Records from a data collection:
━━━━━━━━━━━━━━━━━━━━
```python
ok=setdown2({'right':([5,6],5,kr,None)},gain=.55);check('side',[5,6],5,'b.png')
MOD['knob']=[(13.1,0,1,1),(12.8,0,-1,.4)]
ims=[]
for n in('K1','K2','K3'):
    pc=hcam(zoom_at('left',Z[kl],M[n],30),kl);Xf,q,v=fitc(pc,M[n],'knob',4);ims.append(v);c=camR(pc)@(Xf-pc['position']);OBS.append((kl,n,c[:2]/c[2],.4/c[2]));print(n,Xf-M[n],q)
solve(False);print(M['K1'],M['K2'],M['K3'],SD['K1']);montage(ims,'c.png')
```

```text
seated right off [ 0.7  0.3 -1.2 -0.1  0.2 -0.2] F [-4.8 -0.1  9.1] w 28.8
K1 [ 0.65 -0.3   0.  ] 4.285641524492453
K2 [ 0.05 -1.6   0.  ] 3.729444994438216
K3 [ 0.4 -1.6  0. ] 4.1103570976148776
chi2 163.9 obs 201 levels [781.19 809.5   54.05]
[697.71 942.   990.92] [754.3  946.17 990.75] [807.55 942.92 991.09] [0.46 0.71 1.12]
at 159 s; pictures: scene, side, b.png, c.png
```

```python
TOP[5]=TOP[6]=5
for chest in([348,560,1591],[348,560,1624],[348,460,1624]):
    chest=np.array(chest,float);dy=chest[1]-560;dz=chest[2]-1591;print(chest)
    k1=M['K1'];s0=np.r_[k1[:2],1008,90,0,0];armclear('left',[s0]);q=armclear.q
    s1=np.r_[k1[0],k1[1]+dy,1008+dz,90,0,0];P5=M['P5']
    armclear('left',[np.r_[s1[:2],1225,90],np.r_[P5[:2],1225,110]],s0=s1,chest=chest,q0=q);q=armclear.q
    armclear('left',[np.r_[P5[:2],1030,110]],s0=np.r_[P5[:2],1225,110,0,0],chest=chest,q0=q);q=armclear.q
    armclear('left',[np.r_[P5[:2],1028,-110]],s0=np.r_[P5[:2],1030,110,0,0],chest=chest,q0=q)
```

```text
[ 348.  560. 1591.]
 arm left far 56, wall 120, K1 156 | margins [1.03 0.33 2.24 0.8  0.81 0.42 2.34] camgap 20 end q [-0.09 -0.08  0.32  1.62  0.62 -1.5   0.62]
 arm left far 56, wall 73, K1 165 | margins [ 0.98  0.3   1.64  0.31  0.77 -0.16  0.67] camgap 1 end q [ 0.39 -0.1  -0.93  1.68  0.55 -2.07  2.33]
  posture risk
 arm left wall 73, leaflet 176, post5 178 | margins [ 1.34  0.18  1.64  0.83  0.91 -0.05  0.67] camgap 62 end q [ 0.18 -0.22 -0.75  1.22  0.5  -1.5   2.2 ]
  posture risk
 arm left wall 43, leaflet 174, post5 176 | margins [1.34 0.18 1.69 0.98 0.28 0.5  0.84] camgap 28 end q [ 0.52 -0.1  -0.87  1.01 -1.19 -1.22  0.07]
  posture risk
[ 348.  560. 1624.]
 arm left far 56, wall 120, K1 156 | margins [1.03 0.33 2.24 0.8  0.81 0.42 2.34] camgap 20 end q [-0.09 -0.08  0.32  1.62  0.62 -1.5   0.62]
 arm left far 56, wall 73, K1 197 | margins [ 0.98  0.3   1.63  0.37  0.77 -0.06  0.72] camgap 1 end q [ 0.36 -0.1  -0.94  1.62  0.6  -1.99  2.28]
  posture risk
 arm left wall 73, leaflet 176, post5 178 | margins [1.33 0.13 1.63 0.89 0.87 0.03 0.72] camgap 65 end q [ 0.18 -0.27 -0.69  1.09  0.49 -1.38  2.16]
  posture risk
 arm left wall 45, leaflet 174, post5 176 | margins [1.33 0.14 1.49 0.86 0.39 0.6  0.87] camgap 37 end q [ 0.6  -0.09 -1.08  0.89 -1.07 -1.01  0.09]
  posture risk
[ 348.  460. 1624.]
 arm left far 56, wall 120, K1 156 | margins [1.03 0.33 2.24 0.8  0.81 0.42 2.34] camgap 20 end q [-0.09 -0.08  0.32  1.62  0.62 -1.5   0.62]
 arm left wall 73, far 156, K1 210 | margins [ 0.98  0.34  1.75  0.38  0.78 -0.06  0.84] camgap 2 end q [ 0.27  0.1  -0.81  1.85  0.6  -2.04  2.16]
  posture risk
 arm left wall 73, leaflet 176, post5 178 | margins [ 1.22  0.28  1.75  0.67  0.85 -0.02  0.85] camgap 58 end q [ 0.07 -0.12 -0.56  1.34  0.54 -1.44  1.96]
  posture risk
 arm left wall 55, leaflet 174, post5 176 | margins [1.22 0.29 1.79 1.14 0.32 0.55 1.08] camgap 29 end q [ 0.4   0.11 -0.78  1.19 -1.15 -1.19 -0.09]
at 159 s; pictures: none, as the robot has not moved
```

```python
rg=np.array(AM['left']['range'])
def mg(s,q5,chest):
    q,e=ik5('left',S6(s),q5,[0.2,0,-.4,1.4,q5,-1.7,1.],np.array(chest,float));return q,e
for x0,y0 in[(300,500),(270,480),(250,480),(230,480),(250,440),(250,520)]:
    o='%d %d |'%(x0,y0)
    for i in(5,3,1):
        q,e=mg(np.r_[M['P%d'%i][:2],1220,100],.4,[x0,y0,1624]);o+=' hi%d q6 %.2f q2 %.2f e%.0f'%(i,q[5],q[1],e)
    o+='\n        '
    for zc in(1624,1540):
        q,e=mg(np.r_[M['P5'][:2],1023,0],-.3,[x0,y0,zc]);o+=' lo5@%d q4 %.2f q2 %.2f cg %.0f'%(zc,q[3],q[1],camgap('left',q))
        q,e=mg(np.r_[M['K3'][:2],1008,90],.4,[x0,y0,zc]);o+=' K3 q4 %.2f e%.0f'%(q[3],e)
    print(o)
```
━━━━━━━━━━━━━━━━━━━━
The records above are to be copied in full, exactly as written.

```python
ok=setdown2({'right':([5,6],5,kr,None)},gain=.55);check('side',[5,6],5,'b.png')
MOD['knob']=[(13.1,0,1,1),(12.8,0,-1,.4)]
ims=[]
for n in('K1','K2','K3'):
    pc=hcam(zoom_at('left',Z[kl],M[n],30),kl);Xf,q,v=fitc(pc,M[n],'knob',4);ims.append(v);c=camR(pc)@(Xf-pc['position']);OBS.append((kl,n,c[:2]/c[2],.4/c[2]));print(n,Xf-M[n],q)
solve(False);print(M['K1'],M['K2'],M['K3'],SD['K1']);montage(ims,'c.png')
```

```text
seated right off [ 0.7  0.3 -1.2 -0.1  0.2 -0.2] F [-4.8 -0.1  9.1] w 28.8
K1 [ 0.65 -0.3   0.  ] 4.285641524492453
K2 [ 0.05 -1.6   0.  ] 3.729444994438216
K3 [ 0.4 -1.6  0. ] 4.1103570976148776
chi2 163.9 obs 201 levels [781.19 809.5   54.05]
[697.71 942.   990.92] [754.3  946.17 990.75] [807.55 942.92 991.09] [0.46 0.71 1.12]
at 159 s; pictures: scene, side, b.png, c.png
```

```python
TOP[5]=TOP[6]=5
for chest in([348,560,1591],[348,560,1624],[348,460,1624]):
    chest=np.array(chest,float);dy=chest[1]-560;dz=chest[2]-1591;print(chest)
    k1=M['K1'];s0=np.r_[k1[:2],1008,90,0,0];armclear('left',[s0]);q=armclear.q
    s1=np.r_[k1[0],k1[1]+dy,1008+dz,90,0,0];P5=M['P5']
    armclear('left',[np.r_[s1[:2],1225,90],np.r_[P5[:2],1225,110]],s0=s1,chest=chest,q0=q);q=armclear.q
    armclear('left',[np.r_[P5[:2],1030,110]],s0=np.r_[P5[:2],1225,110,0,0],chest=chest,q0=q);q=armclear.q
    armclear('left',[np.r_[P5[:2],1028,-110]],s0=np.r_[P5[:2],1030,110,0,0],chest=chest,q0=q)
```

```text
[ 348.  560. 1591.]
 arm left far 56, wall 120, K1 156 | margins [1.03 0.33 2.24 0.8  0.81 0.42 2.34] camgap 20 end q [-0.09 -0.08  0.32  1.62  0.62 -1.5   0.62]
 arm left far 56, wall 73, K1 165 | margins [ 0.98  0.3   1.64  0.31  0.77 -0.16  0.67] camgap 1 end q [ 0.39 -0.1  -0.93  1.68  0.55 -2.07  2.33]
  posture risk
 arm left wall 73, leaflet 176, post5 178 | margins [ 1.34  0.18  1.64  0.83  0.91 -0.05  0.67] camgap 62 end q [ 0.18 -0.22 -0.75  1.22  0.5  -1.5   2.2 ]
  posture risk
 arm left wall 43, leaflet 174, post5 176 | margins [1.34 0.18 1.69 0.98 0.28 0.5  0.84] camgap 28 end q [ 0.52 -0.1  -0.87  1.01 -1.19 -1.22  0.07]
  posture risk
[ 348.  560. 1624.]
 arm left far 56, wall 120, K1 156 | margins [1.03 0.33 2.24 0.8  0.81 0.42 2.34] camgap 20 end q [-0.09 -0.08  0.32  1.62  0.62 -1.5   0.62]
 arm left far 56, wall 73, K1 197 | margins [ 0.98  0.3   1.63  0.37  0.77 -0.06  0.72] camgap 1 end q [ 0.36 -0.1  -0.94  1.62  0.6  -1.99  2.28]
  posture risk
 arm left wall 73, leaflet 176, post5 178 | margins [1.33 0.13 1.63 0.89 0.87 0.03 0.72] camgap 65 end q [ 0.18 -0.27 -0.69  1.09  0.49 -1.38  2.16]
  posture risk
 arm left wall 45, leaflet 174, post5 176 | margins [1.33 0.14 1.49 0.86 0.39 0.6  0.87] camgap 37 end q [ 0.6  -0.09 -1.08  0.89 -1.07 -1.01  0.09]
  posture risk
[ 348.  460. 1624.]
 arm left far 56, wall 120, K1 156 | margins [1.03 0.33 2.24 0.8  0.81 0.42 2.34] camgap 20 end q [-0.09 -0.08  0.32  1.62  0.62 -1.5   0.62]
 arm left wall 73, far 156, K1 210 | margins [ 0.98  0.34  1.75  0.38  0.78 -0.06  0.84] camgap 2 end q [ 0.27  0.1  -0.81  1.85  0.6  -2.04  2.16]
  posture risk
 arm left wall 73, leaflet 176, post5 178 | margins [ 1.22  0.28  1.75  0.67  0.85 -0.02  0.85] camgap 58 end q [ 0.07 -0.12 -0.56  1.34  0.54 -1.44  1.96]
  posture risk
 arm left wall 55, leaflet 174, post5 176 | margins [1.22 0.29 1.79 1.14 0.32 0.55 1.08] camgap 29 end q [ 0.4   0.11 -0.78  1.19 -1.15 -1.19 -0.09]
at 159 s; pictures: none, as the robot has not moved
```

```python
rg=np.array(AM['left']['range'])
def mg(s,q5,chest):
    q,e=ik5('left',S6(s),q5,[0.2,0,-.4,1.4,q5,-1.7,1.],np.array(chest,float));return q,e
for x0,y0 in[(300,500),(270,480),(250,480),(230,480),(250,440),(250,520)]:
    o='%d %d |'%(x0,y0)
    for i in(5,3,1):
        q,e=mg(np.r_[M['P%d'%i][:2],1220,100],.4,[x0,y0,1624]);o+=' hi%d q6 %.2f q2 %.2f e%.0f'%(i,q[5],q[1],e)
    o+='\n        '
    for zc in(1624,1540):
        q,e=mg(np.r_[M['P5'][:2],1023,0],-.3,[x0,y0,zc]);o+=' lo5@%d q4 %.2f q2 %.2f cg %.0f'%(zc,q[3],q[1],camgap('left',q))
        q,e=mg(np.r_[M['K3'][:2],1008,90],.4,[x0,y0,zc]);o+=' K3 q4 %.2f e%.0f'%(q[3],e)
    print(o)
```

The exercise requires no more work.